В гостевом кабинете ожил телефон. Я отставил пустую чашку, поблагодарил Табачника за завтрак и отправился к аппарату. Оказалось, что услышать меня мечтает Григорий Лесник.
— Туровский, слушаешь? — раздался радостный рык.
— Ни тебе здравствуй, ни как поживаешь, ни как пиво варится!.. Сразу к делу! Ну никакой романтики, инспектор! — проворчал я.
— К черту романтику!! — рявкнул Лесник.
— К черту, так к черту. Кто бы спорил?.. Что случилось, инспектор?
— Ваше предположение подтверждается! — порадовал Лесник.
— А именно? — уточнил я.
— В могиле Троя Епифанова, по всей видимости, был захоронен Игнат Трусов — слуга Валентина Куракина. По крайней мере, именно этого человека в доме не видели с момента мнимой смерти Епифанова!
— Его лицо Трои изуродовал, а потом дантист опознал в безликом его самого. Никто ничего не заподозрил. Полиция делать генетическую экспертизу не стала… — задумчиво продолжил я логическую цепочку.
— Генетическая экспертиза стоит больших денег.
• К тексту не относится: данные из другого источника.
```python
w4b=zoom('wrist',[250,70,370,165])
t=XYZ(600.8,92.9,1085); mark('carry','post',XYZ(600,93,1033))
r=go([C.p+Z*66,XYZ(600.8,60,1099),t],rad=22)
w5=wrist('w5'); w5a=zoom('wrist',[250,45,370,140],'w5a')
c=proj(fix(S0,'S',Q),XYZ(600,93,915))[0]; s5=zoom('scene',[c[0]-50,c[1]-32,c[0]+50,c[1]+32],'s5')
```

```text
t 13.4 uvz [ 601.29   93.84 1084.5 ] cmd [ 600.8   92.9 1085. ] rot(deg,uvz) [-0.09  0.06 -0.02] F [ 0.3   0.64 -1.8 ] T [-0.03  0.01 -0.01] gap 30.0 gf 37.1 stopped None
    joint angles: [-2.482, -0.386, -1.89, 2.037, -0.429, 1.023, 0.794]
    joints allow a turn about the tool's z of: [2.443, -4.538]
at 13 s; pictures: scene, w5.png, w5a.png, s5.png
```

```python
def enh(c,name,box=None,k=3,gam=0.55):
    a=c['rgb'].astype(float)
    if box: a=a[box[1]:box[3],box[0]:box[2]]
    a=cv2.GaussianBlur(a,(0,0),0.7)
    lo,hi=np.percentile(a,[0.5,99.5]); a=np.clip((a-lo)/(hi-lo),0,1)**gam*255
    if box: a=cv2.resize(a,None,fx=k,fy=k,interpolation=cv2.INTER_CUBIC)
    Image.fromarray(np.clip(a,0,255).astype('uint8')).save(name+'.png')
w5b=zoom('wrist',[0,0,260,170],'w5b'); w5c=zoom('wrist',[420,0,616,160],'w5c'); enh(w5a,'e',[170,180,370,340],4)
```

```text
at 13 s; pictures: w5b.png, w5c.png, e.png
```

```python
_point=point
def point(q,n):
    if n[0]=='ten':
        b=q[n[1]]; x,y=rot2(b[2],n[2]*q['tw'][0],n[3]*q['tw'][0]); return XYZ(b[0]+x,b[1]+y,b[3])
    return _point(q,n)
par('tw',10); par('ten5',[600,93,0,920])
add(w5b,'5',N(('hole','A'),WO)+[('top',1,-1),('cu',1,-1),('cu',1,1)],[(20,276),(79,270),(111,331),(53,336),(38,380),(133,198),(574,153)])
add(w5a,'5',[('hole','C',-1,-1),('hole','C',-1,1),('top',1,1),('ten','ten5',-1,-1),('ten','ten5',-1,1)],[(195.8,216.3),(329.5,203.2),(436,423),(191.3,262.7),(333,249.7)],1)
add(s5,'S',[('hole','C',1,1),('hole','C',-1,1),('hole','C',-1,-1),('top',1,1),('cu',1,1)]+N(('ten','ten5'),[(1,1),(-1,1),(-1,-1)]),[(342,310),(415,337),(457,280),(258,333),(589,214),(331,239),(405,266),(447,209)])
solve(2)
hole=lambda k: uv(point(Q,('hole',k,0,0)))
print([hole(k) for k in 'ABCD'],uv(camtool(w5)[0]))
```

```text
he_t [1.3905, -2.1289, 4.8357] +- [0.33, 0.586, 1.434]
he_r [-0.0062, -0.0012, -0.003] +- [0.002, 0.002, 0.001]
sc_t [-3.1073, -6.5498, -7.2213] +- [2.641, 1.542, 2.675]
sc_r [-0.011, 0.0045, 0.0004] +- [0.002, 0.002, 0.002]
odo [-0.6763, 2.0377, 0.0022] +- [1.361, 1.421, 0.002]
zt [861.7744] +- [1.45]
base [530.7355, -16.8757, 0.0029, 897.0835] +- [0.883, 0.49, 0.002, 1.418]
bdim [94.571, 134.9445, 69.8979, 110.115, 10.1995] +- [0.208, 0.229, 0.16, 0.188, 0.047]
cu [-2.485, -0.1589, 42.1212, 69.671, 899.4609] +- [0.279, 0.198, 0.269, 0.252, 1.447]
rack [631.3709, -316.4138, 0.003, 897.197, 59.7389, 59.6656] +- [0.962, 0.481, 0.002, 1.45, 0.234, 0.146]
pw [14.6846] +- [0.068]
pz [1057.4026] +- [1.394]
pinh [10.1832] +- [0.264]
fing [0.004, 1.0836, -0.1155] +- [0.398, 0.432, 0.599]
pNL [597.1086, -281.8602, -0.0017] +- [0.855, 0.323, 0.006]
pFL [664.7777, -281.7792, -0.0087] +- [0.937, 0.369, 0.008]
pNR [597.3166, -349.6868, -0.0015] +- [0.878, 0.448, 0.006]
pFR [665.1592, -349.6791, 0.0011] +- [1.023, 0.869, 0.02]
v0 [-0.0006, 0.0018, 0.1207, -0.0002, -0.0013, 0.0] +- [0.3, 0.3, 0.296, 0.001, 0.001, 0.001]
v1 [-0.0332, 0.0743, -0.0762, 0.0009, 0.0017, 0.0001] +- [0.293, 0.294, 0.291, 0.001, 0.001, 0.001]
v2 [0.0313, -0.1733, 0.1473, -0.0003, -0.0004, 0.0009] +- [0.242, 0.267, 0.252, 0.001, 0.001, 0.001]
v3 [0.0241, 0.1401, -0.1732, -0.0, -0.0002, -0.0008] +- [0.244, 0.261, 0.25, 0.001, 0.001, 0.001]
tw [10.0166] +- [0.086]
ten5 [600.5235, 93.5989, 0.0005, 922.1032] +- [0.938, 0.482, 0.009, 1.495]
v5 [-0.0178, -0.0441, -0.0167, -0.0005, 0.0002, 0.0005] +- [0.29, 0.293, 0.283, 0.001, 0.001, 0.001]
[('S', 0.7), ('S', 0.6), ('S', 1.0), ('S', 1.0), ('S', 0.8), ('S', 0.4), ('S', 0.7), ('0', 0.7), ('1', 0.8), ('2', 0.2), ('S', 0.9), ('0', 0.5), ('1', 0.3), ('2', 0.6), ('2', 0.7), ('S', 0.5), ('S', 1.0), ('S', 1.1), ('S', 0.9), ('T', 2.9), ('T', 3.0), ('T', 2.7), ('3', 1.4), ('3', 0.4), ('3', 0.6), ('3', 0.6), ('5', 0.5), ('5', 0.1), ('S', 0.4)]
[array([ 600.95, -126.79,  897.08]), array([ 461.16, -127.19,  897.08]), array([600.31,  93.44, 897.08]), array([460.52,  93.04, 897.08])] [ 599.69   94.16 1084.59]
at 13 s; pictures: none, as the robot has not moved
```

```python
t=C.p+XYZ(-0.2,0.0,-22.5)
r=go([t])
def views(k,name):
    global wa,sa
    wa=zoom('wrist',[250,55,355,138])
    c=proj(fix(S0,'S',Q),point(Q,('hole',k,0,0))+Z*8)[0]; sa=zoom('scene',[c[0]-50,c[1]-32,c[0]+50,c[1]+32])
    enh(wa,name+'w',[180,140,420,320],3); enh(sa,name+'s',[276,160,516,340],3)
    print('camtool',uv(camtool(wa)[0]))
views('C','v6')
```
— Безусловно, — согласился я. — А что сам Куракин?
— Жив и здоров. Весь в черном. Носит траур по Другу, — сообщил Лесник. — Как у тебя-то? Движется?
— Скоро будет все ясно, — пообещал я и отсоединился.
Набрал номер особняка Епифановых. Трубку поднял кто-то из слуг, и я попросил позвать Софию Ом. Когда подошла Химера, эмоционально поприветствовал ее и попросил:
— Срочно нужна фотография Троя, Попытайся добыть снимок так, чтобы Хлоя ничего не заподозрила и не заметила пропажу. Я подъеду где-то через час. Успеешь?
— Без проблем, — пообещала София.
А я вдруг понял, что отправляюсь в дом Епифановых вовсе не за фотографией. Трои, конечно, не был настолько публичным человеком, чтобы его фотографии украшали ведущие средства массовой информации, но, думаю, в сети при желании я бы раскопал что-то. Но мне захотелось увидеть Софию. Только поэтому я и избрал такой путь.
В гостевом кабинете появился Кубинец, довольно потиравший руки после сытного завтрака. Он напоминал кота, искупавшегося в сметане.
— Друг мой, ты готов сопровождать меня? — осведомился я.
— Будет горячо? — спросил Гонза.
— Не исключено, — подтвердил я.
— Тогда без вопросов. Подожди, схожу за пушкой.